Restait l'expression collective, aujourd'hui examinée par la Cour européenne des droits de l'homme. La Cour s'est prononcé le 2 octobre sur l'interdiction, en France et à la différence de la majorité des armées occidentales, des groupements professionnels militaires.

RESTRICTION N'EST PAS INTERDICTION

L'article 11 de la convention européenne, relatif à la liberté d'association, précise que l'exercice de cette liberté peut faire l'objet de restrictions légitimes pour les forces armées. Nul ne conteste l'intérêt évident de ne pas faire des armées des institutions « cogérées » par des syndicats. Mais l'interdiction totale d'un droit d'association professionnel raisonné des militaires semble difficile : restriction n'est pas interdiction. C'est ce que vient de décider la Cour européenne des droits de l'Homme.

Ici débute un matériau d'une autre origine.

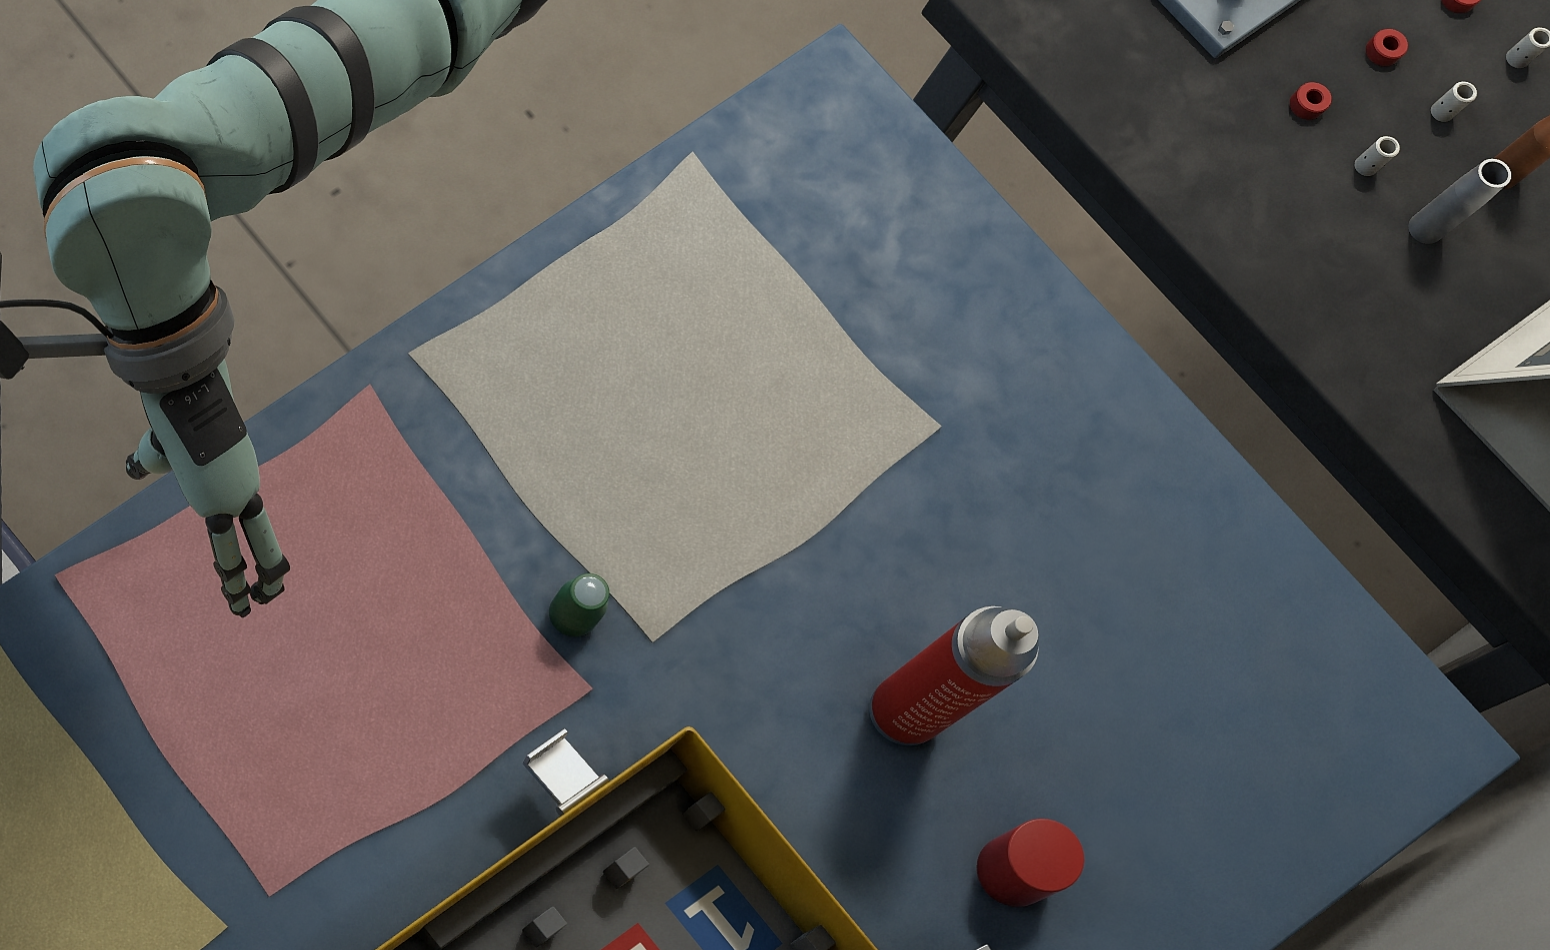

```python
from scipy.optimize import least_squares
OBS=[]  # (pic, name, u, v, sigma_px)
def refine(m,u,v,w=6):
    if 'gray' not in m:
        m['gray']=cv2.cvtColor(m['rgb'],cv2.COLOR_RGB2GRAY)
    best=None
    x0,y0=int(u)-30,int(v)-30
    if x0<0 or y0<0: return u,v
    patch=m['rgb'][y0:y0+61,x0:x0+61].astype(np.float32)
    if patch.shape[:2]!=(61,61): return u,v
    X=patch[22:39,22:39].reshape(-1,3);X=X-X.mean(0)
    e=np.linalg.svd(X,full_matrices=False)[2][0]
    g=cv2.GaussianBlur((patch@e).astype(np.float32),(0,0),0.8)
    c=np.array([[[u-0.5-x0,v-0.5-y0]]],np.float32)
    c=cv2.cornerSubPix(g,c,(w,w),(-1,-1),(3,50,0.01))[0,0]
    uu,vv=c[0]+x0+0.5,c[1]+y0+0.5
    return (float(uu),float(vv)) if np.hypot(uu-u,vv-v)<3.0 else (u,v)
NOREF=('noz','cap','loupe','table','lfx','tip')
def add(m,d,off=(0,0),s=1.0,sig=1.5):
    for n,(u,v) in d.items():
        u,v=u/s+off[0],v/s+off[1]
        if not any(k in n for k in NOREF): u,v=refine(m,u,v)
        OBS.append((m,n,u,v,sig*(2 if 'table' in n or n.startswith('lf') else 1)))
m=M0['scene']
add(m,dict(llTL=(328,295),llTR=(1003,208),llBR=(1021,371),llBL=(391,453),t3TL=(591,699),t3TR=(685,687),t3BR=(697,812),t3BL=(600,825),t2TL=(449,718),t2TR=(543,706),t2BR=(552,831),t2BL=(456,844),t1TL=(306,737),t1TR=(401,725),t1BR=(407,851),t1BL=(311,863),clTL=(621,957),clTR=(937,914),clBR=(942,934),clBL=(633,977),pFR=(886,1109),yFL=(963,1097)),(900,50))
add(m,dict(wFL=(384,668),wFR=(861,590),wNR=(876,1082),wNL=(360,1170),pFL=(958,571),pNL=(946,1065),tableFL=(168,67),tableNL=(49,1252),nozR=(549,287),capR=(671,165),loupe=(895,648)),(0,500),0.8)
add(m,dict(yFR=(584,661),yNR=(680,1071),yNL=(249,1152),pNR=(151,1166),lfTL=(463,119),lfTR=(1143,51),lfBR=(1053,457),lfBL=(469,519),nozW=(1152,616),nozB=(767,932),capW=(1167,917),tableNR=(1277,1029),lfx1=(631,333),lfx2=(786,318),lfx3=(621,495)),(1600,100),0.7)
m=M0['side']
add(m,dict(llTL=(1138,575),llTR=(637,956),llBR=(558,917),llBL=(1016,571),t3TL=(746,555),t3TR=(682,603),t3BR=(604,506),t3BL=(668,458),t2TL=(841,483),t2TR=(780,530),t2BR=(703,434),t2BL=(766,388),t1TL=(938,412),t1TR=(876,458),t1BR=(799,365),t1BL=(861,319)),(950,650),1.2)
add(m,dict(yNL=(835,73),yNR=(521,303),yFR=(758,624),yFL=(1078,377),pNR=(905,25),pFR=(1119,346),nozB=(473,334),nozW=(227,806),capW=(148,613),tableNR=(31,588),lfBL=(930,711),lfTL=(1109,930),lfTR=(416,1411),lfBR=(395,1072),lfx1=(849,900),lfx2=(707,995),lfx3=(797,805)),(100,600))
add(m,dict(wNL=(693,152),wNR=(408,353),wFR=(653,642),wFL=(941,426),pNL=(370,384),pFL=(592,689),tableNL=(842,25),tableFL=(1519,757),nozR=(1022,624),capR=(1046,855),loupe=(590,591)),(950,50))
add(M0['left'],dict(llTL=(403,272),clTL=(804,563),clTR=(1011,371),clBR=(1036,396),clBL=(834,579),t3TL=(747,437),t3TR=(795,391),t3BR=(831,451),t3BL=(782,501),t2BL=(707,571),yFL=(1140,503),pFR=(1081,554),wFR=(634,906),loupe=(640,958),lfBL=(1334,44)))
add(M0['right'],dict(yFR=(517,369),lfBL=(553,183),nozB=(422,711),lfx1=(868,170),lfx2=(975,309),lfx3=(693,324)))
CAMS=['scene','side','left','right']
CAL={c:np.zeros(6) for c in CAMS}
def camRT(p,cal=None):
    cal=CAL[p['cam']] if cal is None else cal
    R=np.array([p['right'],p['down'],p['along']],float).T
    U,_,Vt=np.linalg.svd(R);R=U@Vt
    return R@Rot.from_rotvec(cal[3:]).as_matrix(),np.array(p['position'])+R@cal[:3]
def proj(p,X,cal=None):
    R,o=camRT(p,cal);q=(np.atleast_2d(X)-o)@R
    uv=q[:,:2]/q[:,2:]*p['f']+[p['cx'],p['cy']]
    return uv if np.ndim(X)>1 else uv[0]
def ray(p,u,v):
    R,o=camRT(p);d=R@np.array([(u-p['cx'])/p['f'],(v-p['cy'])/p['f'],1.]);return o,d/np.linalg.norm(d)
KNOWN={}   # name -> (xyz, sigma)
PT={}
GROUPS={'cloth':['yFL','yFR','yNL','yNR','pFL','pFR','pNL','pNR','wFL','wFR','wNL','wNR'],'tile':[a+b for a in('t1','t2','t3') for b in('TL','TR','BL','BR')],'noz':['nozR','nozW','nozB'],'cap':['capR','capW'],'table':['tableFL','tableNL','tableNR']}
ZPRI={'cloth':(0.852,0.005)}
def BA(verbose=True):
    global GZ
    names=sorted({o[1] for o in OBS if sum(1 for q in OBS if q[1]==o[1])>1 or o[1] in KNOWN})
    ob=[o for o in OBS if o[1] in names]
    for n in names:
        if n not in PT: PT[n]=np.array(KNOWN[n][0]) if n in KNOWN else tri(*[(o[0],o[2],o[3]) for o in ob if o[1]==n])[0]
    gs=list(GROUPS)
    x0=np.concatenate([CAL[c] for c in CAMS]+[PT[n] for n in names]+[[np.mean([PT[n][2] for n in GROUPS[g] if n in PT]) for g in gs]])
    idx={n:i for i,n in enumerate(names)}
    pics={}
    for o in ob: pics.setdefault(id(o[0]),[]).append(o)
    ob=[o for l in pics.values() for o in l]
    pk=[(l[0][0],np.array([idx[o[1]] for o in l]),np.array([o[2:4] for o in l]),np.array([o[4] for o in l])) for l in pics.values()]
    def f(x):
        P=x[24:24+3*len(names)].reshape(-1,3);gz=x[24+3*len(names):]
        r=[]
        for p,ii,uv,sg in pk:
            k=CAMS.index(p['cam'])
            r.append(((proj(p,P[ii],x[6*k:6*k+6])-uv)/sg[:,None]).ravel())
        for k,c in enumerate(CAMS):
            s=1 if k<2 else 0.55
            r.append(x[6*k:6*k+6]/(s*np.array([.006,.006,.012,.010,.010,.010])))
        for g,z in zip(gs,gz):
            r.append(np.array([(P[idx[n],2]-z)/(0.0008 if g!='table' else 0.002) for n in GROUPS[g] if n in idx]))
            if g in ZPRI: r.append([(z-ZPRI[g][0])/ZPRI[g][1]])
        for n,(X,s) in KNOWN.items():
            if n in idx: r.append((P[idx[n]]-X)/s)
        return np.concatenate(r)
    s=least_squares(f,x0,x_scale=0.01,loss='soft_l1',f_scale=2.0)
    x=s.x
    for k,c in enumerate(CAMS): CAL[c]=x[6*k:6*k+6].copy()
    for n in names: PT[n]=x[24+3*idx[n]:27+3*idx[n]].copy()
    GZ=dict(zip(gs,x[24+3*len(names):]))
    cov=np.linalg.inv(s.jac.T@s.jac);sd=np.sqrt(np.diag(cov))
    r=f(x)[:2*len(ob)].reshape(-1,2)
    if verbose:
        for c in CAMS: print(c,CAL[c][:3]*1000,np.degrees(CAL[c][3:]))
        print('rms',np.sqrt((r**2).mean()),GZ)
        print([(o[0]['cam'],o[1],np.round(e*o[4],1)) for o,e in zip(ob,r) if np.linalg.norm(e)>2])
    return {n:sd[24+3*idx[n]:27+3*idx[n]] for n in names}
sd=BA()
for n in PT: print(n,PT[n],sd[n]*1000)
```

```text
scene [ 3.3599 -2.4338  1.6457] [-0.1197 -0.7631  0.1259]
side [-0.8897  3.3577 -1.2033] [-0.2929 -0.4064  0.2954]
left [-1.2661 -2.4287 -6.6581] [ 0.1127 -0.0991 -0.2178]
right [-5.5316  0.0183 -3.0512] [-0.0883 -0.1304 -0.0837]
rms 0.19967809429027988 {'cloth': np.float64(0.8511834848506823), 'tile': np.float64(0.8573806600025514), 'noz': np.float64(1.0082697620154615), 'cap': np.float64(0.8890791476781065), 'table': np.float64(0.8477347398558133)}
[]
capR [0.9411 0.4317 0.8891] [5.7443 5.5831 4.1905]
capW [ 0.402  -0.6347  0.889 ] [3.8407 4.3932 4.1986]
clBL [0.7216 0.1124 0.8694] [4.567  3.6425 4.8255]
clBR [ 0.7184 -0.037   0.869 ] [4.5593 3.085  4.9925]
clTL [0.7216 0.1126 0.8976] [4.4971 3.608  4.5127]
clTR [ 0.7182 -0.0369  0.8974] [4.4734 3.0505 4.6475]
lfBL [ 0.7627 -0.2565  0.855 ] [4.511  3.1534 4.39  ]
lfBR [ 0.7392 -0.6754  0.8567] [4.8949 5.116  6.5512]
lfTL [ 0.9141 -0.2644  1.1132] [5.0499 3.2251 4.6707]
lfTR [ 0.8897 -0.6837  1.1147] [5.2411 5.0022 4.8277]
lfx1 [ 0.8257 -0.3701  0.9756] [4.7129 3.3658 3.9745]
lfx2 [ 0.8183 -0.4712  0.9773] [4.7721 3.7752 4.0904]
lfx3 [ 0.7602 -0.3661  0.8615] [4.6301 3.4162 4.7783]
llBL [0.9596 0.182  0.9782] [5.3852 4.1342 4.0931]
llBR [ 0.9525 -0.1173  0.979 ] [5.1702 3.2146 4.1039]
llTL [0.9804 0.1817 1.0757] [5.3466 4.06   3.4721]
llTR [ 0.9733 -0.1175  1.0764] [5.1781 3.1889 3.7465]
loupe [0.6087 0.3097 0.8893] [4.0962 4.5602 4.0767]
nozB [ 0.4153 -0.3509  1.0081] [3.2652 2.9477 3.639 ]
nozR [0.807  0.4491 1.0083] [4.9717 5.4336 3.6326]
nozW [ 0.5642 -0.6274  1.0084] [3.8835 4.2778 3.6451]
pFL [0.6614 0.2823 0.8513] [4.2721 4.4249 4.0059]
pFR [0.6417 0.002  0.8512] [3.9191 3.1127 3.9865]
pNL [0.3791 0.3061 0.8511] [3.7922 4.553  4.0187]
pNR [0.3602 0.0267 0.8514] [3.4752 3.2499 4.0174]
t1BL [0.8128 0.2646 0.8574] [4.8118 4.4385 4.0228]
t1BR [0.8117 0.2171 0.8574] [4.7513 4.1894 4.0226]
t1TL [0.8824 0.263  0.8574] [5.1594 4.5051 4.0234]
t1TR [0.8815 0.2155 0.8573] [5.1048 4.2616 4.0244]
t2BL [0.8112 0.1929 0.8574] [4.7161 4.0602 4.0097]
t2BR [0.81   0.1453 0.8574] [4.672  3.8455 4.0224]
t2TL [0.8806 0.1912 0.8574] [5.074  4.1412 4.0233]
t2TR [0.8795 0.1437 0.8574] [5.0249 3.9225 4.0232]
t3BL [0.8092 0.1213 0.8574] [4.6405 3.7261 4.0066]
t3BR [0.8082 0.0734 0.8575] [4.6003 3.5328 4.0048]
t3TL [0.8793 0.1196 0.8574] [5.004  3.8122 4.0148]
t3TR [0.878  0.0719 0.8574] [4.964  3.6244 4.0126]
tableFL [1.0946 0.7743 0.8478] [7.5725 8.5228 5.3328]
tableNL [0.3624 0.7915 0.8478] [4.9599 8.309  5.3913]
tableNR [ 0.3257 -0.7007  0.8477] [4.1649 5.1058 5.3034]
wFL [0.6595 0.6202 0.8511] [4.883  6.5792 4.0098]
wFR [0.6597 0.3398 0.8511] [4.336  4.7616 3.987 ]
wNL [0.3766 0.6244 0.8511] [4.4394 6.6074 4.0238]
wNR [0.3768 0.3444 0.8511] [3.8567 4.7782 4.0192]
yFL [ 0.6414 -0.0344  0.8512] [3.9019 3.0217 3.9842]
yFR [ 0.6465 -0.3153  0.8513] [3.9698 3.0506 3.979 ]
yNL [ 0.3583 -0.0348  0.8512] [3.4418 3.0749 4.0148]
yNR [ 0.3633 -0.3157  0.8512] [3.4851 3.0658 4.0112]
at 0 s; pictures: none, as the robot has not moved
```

En réalité, la reconnaissance d'un tel droit est d'abord une nécessité éthique : comment justifier moralement de priver de leur statut de citoyen ceux qui s'engagent à exposer leur vie pour tous ? Au-delà, l'expression collective sera, entre autres effets positifs, un moyen de favoriser le « lien armée-nation » : à nos soldats, à nos gendarmes d'échanger avec leurs concitoyens sur les questions de sécurité et de défense qui les concernent tous.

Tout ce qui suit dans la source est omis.